Reading proletarian theory during the Alabama bill

Alabama and Georgia: the beginnings of another legal counterattack against the Roe v Wade precedent.

The question of women’s reproductive health rights is never far from proletarian literature—it was this particular strain of this history that started to win me over to socialism. The MANIFESTO highlights prostitution at least a couple of times. And just by coincidence the abortion issue came up time and again in my studies this year.

A great text is Lenin’s article from 1913: “The Working Class and Neo-Malthusianism.”

It’s a common sentiment to regret bringing children into the world, or to even refuse to have children on the philosophical basis that the world is just shit. Schopenhauer runs with this thought into a fully-formed anti-natalism. But this is in fact an expression of petty bourgeois despair. That despair reflects the petty bourgeoisie’s economically precarious existence but also (for the revolutionary-minded of its ranks) its structural inability to wage an independent struggle, as is made clear in STATE AND REVOLUTION. That is, the petty bourgeoisie is not, and can never be the revolutionary class against capitalism.

Yes, we workers and the mass of small proprietors lead a life that is filled with unbearable oppression and suffering. Things are harder for our generation than they were for our fathers. But in one respect we are luckier than our fathers. We have begun to learn and are rapidly learning to fight—and to fight not as individuals, as the best of our fathers fought, not for the slogans of bourgeois speechifiers that are alien to us in spirit, but for our slogans, the slogans of our class. We are fighting better than our fathers did. Our children will fight better than we do, and they will be victorious.

Okay, but what does Lenin think about abortion, since he opened this article with statistical data on it from New York and St. Petersburg.

It goes without saying that this does not by any means prevent us from demanding the unconditional annulment of all laws against abortions or against the distribution of medical literature on contraceptive measures, etc. Such laws are nothing but the hypocrisy of the ruling classes. These laws do not heal the ulcers of capitalism, they merely turn them into malignant ulcers that are especially painful for the oppressed masses. Freedom for medical propaganda and the protection of the elementary democratic rights of citizens, men and women, are one thing.
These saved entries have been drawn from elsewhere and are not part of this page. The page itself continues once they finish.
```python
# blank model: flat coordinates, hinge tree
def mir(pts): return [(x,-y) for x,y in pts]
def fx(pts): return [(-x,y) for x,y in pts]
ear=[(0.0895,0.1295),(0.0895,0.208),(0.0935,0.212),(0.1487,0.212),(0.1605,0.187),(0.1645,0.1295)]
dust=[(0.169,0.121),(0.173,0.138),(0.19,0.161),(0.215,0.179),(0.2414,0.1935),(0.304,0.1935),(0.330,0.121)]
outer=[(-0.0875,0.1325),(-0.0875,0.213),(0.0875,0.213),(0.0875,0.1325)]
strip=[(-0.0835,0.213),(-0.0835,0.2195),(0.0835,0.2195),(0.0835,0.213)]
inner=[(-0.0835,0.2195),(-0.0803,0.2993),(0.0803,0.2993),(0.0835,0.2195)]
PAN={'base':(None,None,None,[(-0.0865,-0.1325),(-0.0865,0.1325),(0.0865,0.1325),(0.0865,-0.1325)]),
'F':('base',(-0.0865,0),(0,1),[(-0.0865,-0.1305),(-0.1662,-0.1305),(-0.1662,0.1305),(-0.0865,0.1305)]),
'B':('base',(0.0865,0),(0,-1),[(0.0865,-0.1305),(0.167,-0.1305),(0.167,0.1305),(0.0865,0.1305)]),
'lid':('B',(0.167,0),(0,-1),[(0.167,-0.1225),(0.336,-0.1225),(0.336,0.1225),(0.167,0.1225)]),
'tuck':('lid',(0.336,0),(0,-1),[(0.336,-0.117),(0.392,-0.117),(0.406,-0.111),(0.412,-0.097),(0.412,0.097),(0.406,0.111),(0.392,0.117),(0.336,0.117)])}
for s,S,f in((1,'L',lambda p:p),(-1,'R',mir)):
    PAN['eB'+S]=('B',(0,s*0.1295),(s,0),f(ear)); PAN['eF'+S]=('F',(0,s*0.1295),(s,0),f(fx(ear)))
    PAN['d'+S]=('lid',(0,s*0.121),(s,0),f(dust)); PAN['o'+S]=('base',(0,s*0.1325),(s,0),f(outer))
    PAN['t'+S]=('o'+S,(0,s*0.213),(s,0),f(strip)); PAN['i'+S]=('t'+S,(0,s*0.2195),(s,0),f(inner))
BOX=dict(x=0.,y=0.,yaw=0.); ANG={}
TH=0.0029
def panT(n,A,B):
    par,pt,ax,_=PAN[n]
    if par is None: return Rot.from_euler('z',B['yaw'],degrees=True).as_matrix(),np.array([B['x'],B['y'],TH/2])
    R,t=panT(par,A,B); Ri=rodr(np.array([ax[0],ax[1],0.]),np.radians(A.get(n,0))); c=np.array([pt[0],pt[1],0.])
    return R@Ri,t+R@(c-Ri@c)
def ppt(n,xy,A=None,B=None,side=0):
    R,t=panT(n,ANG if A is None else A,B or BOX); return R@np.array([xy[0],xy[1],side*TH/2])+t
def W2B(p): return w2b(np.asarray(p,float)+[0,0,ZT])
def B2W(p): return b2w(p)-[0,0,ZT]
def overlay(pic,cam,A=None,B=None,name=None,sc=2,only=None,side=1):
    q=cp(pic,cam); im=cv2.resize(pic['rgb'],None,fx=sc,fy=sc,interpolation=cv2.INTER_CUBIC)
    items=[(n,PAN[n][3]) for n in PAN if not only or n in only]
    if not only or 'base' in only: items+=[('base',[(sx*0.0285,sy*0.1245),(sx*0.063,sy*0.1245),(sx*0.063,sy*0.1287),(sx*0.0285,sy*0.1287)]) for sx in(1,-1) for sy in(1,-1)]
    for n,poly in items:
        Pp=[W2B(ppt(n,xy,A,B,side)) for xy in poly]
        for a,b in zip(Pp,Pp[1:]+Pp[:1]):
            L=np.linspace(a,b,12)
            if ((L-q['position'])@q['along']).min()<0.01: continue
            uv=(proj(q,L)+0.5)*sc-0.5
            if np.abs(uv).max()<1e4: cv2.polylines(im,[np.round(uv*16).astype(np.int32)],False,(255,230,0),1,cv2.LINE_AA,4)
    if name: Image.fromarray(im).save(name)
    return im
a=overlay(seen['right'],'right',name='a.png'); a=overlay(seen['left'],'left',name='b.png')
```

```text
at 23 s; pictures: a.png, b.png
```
The social theory of neomalthusianism is quite another. Class-conscious workers will always conduct the most ruthless struggle against attempts to impose that reactionary and cowardly theory on the most progressive and strongest class in modern society, the class that is the best prepared for great changes.

There you have it. So many liberals in the discourse keep trying to appeal to the Evangelical right, meet ’em at their own logical terrain, address their deep, genuine, cemented, firmly held faith. Yeah, right! Access to safe abortion is an elemental democratic right for all people who biologically can bear children. It is not a faith issue but a political one; it is one form of expression of the class antagonism undegirding capitalism. After all, why are they sponsoring and campaigning for this backward legislation, and all the energy and money that entails? Why don’t they just pray?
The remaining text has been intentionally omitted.